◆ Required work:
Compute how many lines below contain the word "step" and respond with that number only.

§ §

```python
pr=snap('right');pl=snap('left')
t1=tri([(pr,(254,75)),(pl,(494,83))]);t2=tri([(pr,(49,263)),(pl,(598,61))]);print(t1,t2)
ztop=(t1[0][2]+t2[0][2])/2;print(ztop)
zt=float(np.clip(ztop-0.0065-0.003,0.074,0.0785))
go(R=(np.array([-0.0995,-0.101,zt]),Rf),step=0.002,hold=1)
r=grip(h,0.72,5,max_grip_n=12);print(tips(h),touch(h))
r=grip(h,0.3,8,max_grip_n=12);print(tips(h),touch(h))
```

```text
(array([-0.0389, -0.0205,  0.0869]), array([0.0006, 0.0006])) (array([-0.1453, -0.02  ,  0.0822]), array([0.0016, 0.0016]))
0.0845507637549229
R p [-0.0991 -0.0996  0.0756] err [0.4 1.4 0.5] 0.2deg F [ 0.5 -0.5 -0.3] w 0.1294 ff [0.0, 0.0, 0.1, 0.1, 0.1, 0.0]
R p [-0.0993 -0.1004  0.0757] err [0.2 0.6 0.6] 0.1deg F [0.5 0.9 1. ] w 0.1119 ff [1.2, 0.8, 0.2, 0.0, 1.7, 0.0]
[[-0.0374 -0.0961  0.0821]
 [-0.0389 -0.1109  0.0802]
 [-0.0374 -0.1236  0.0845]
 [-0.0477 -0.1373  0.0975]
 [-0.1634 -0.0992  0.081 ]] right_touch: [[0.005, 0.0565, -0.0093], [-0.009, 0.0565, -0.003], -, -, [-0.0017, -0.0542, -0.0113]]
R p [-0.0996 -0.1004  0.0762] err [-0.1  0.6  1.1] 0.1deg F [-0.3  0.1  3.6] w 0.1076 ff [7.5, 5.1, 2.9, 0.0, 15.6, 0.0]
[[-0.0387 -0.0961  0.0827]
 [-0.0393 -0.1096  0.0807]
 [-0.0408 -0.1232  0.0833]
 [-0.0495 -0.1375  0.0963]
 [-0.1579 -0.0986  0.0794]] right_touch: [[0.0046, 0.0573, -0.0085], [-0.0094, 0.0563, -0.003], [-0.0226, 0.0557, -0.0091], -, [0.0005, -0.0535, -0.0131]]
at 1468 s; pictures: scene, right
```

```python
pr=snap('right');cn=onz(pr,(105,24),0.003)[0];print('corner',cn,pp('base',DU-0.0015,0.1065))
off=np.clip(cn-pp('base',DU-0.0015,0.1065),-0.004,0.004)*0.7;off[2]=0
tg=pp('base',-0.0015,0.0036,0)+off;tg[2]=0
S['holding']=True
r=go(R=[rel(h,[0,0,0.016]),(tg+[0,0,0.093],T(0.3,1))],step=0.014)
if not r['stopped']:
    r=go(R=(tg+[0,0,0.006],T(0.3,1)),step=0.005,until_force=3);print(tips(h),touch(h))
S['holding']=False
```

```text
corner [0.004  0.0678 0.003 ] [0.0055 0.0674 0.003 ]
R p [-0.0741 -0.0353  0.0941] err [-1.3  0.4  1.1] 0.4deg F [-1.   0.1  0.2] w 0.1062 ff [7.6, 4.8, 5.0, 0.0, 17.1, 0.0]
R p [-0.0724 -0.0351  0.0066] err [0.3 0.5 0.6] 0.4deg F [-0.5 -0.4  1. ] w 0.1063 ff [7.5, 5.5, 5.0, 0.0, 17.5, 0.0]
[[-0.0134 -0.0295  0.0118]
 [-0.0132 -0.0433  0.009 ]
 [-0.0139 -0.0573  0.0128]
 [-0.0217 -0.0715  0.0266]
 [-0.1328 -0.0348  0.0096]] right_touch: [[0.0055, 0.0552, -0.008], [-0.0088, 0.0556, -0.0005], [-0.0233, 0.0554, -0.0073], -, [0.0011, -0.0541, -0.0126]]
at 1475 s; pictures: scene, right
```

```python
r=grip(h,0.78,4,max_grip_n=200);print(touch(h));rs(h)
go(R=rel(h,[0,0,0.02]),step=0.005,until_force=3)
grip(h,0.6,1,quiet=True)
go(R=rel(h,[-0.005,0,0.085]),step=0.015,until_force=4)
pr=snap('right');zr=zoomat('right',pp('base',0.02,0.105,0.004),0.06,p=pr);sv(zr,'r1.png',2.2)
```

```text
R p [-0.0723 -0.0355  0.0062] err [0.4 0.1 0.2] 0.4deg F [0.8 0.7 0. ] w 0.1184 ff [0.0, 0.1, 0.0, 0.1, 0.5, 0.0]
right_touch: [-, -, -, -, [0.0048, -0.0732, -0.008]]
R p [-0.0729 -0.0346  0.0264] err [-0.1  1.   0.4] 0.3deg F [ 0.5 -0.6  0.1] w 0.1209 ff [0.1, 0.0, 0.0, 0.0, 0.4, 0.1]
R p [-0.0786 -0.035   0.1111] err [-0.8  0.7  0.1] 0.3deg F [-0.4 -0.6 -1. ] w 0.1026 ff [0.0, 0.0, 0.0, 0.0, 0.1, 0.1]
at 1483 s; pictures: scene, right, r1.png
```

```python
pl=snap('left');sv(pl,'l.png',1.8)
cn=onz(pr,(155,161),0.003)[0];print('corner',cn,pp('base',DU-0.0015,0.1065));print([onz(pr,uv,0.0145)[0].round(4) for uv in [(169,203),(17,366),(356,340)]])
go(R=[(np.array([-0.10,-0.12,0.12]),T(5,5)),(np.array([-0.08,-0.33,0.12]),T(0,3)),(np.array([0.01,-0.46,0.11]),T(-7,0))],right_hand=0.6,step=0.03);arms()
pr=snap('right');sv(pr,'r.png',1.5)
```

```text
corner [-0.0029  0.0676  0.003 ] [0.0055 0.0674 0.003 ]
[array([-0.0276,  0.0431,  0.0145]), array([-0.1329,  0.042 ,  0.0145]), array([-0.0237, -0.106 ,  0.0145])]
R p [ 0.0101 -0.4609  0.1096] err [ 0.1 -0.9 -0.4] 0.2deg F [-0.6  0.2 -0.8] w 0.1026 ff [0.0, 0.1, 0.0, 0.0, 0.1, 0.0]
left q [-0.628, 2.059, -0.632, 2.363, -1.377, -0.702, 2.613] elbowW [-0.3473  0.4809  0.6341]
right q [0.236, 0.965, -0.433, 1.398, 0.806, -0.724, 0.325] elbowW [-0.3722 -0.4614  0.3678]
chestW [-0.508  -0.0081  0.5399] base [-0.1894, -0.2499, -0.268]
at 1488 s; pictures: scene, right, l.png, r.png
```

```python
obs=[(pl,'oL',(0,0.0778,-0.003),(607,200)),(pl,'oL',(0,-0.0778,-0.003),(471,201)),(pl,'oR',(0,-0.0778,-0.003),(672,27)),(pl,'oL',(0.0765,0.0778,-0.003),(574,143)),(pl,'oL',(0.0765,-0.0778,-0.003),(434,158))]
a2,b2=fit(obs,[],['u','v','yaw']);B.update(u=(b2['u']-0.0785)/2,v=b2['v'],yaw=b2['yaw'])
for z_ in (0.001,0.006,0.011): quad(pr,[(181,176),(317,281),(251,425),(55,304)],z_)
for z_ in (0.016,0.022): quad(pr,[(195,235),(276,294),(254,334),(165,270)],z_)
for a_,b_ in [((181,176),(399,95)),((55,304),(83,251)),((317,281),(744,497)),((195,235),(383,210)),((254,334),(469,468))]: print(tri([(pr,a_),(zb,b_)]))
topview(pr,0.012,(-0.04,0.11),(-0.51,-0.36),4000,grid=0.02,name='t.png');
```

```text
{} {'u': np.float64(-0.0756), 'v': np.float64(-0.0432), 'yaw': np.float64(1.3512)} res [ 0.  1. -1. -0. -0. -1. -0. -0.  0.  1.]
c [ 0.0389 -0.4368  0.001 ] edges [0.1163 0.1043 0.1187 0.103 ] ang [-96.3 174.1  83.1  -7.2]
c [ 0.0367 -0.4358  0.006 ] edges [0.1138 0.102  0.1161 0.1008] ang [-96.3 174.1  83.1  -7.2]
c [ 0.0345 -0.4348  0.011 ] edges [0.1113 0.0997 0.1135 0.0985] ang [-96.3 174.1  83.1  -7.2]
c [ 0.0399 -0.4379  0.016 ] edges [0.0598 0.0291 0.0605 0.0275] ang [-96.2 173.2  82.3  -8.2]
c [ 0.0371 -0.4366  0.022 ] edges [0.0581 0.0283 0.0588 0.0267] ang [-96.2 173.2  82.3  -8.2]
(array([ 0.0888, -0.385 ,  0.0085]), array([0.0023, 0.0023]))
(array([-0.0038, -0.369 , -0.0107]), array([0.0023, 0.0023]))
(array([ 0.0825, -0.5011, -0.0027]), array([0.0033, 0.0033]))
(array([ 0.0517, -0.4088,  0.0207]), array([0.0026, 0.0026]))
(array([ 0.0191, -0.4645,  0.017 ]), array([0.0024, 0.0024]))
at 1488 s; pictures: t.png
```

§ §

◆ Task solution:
6